Performance of CMOS pixel sensor prototypes in ams H35 and aH18 technology for the ATLAS ITk upgrade

TL;DR

This paper evaluates the performance of CMOS pixel sensor prototypes in ams H35 and aH18 technologies, demonstrating their suitability for the ATLAS ITk upgrade with high radiation tolerance and detection efficiency.

Contribution

It presents large-area CMOS sensor prototypes in H35 and aH18 technologies, showcasing their potential for high-energy physics applications and integration capabilities.

Findings

H35DEMO achieves high detection efficiency with external readout.

ATLASPix1 shows promising initial performance as a monolithic sensor.

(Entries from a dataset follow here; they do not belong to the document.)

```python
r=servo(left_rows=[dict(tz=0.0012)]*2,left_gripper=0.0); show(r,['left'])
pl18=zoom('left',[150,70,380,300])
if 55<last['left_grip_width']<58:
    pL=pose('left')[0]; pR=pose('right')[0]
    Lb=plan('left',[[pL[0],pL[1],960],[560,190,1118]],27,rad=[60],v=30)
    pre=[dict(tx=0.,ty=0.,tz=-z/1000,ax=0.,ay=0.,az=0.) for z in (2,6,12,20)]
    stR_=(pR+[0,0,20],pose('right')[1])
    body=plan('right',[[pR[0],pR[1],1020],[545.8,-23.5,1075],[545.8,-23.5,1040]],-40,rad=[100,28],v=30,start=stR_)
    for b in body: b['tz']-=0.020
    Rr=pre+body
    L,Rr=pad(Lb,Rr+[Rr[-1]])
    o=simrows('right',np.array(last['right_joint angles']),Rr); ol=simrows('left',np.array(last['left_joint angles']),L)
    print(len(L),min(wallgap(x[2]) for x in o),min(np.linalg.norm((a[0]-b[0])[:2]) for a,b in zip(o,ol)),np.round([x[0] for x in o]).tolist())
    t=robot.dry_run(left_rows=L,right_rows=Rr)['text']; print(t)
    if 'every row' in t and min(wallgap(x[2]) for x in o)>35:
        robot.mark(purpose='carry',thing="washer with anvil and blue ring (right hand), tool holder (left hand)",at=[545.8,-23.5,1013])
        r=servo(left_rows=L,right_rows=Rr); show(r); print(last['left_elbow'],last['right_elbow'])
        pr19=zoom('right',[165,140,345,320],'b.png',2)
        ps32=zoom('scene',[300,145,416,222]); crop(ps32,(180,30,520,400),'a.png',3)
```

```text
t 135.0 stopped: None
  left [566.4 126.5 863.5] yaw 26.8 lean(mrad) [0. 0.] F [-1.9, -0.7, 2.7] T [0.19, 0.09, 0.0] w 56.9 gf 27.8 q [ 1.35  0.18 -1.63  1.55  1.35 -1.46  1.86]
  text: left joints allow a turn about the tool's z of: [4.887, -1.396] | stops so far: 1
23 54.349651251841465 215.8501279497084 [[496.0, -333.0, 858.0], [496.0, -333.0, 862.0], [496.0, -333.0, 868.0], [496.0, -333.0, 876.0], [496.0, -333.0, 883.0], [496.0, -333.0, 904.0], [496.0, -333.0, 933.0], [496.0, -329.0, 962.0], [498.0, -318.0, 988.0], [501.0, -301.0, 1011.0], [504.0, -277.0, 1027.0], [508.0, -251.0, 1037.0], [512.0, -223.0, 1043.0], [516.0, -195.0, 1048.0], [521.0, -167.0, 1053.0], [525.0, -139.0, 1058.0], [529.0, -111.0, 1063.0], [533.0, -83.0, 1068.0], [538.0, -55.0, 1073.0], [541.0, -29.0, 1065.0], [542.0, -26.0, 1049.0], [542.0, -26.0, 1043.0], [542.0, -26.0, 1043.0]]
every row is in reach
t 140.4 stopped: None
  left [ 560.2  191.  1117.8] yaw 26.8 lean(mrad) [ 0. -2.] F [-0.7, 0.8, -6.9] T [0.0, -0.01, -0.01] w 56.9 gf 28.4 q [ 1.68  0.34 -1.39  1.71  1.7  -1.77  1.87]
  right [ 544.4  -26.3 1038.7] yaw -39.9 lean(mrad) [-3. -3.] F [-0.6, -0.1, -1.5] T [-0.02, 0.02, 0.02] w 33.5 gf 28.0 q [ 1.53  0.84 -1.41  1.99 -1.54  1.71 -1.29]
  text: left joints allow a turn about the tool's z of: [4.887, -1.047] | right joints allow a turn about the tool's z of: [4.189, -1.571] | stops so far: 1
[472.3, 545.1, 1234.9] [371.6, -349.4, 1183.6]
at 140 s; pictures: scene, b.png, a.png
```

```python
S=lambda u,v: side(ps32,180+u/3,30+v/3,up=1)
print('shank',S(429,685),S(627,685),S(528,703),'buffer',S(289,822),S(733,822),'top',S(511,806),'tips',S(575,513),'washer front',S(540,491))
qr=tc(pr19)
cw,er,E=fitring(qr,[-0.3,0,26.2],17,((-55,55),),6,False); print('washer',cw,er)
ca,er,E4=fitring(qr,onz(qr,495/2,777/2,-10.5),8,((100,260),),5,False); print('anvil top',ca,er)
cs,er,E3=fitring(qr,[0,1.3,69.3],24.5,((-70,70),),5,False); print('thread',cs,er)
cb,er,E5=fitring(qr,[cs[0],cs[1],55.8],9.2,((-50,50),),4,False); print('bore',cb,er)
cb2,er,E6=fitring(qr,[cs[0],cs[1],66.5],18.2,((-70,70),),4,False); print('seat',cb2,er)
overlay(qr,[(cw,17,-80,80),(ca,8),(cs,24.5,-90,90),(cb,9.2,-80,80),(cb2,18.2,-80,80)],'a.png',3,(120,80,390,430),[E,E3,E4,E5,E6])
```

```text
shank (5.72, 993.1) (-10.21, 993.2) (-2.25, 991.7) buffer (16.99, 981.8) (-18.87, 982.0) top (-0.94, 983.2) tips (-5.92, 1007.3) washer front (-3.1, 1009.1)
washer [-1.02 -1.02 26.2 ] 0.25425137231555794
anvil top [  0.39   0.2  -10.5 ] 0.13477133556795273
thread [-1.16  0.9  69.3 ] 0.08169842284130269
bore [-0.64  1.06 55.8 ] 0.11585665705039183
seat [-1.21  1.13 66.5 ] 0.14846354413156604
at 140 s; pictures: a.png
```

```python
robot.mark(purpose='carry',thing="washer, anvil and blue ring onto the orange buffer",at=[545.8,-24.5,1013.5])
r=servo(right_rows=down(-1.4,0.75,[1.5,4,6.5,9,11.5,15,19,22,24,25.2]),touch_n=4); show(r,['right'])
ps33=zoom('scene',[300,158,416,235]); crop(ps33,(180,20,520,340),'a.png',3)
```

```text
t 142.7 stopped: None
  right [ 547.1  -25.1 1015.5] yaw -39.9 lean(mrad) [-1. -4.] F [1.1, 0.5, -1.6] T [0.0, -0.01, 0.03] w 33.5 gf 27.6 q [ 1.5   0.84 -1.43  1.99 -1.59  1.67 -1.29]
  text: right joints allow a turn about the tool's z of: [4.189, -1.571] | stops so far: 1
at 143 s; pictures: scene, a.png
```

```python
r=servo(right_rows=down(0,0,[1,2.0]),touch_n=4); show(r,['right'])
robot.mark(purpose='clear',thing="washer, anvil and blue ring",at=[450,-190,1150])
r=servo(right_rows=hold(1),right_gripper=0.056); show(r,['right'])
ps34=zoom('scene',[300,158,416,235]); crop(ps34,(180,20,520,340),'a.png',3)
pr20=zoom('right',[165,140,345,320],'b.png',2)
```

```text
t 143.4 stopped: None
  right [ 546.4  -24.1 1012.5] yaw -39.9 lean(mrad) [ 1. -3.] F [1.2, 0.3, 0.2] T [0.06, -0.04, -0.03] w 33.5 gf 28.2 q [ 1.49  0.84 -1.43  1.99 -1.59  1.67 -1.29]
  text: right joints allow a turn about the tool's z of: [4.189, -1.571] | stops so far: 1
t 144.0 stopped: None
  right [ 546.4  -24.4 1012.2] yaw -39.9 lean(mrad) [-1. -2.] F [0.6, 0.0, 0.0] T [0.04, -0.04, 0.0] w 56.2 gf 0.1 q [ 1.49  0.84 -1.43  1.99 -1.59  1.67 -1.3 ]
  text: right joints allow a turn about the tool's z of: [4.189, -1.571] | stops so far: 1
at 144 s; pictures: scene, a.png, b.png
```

Both prototypes demonstrate radiation tolerance suitable for HL-LHC conditions.

Abstract

Pixel sensors based on commercial high-voltage CMOS processes are an exciting technology that is considered as an option for the outer layer of the ATLAS inner tracker upgrade at the High Luminosity LHC. Here, charged particles are detected using deep n-wells as sensor diodes with the depleted region extending into the silicon bulk. Both analog and digital readout electronics can be added to achieve different levels of integration up to a fully monolithic sensor. Small scale prototypes using the ams CMOS technology have previously demonstrated that it can achieve the required radiation tolerance of $10^{15}~\text{n}_\text{eq}/\text{cm}^2$ and detection efficiencies above $99.5~\%$. Recently, large area prototypes, comparable in size to a full sensor, have been produced that include most features required towards a final design: the H35demo prototype produced in ams H35 technology that supports both external and integrated readout and the monolithic ATLASPix1 pre-production design produced in ams aH18 technology. Both chips are based on large fill-factor pixel designs, but differ in readout structure. Performance results for H35DEMO with capacitively-coupled external readout and first results for the monolithic ATLASPix1 are shown.